I see him sometimes in the city, stepping out of a restaurant in the cold, his coat open, ready without hesitation to talk for a moment or invite you to join him. The lighted apartments float above, the bars are crowded, the parked cars washed with rain. The sixth game of the Series is on or there’s a play written by someone he’s interested in or admires.

I have loved thee. I was as it were a child …
The poets, writers, the sages and voices of their time, they are a chorus, the anthem they share is the same: the great and small are joined, the beautiful lives, the other dies, and all is foolish except honor, love, and what little is known by the heart.

EUROPA

T
HE PARTS OF
Paris that were revealed to me first, before Irwin Shaw, were, as I say, the least welcoming: the Champs-Elysées, the Avenue de l’Opéra, the grimness of the 1st Arrondissement, department stores and stations. At the time I had in my pocket, for an initial guidebook, three or four filing cards written on by a tall, avuncular man with a seductive charm named Herschel Williams who was a fellow student in Washington where we were attending Georgetown together as officers. In his youth he had escorted debutantes, written a hit play,
Janie,
and probably been to Europe as part of an education, though he certainly went later on. Taking out a fountain pen one evening in 1950 in Billy Martin’s, the leisurely act of a more polished world, he wrote down places and names for me as in years to come I would do for others.

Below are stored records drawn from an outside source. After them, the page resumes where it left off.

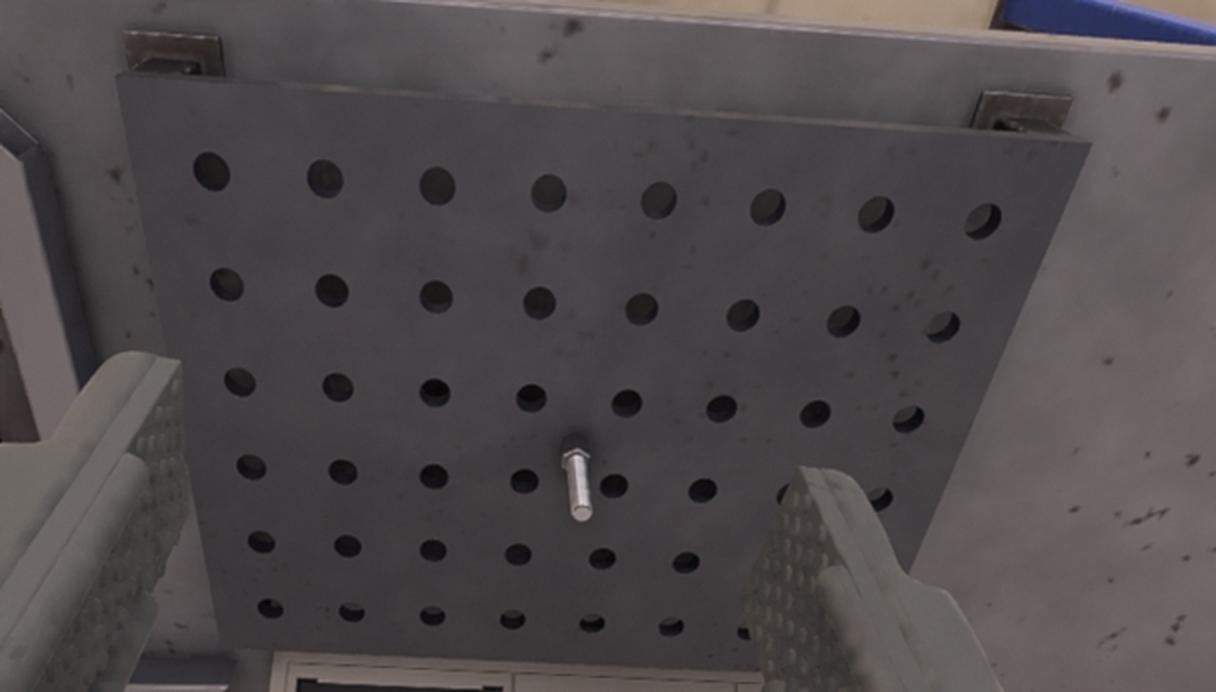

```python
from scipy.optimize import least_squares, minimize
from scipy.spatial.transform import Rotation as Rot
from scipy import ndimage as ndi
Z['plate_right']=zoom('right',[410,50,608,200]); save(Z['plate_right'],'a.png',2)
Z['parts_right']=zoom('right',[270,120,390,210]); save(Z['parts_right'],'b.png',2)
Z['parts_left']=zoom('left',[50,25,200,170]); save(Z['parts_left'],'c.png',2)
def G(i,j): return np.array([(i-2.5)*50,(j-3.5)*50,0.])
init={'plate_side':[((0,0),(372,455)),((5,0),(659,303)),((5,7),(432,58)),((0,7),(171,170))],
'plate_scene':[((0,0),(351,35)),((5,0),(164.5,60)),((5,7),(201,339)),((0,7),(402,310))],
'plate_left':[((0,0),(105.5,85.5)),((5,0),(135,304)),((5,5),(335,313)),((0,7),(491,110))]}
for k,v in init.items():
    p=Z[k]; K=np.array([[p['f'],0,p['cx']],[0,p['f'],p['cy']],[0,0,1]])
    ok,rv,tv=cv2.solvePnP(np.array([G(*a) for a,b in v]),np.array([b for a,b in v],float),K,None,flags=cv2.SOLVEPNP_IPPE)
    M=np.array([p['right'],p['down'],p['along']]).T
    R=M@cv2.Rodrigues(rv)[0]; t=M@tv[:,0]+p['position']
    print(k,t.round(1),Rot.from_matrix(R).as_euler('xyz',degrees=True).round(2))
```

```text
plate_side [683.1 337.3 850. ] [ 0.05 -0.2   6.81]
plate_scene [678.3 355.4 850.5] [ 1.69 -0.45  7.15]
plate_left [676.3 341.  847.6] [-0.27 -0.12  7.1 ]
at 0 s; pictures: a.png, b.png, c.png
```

More or less, I thus inherited Paris. The cards he jotted on are gone, but I still remember landmarks like a seaman who has seen, briefly and just once, a secret map. Curtained restaurants. Bourgeois streets. The nightclub he liked that has long since closed—it had violinists in dinner jackets and a bar of generous dimensions where after eleven-thirty girls who had failed to find a client for the evening would show up, girls like those on the train in Maupassant’s
story, of whom the old peasant woman says, “They are sluts who are off to that cursed place, Paris.”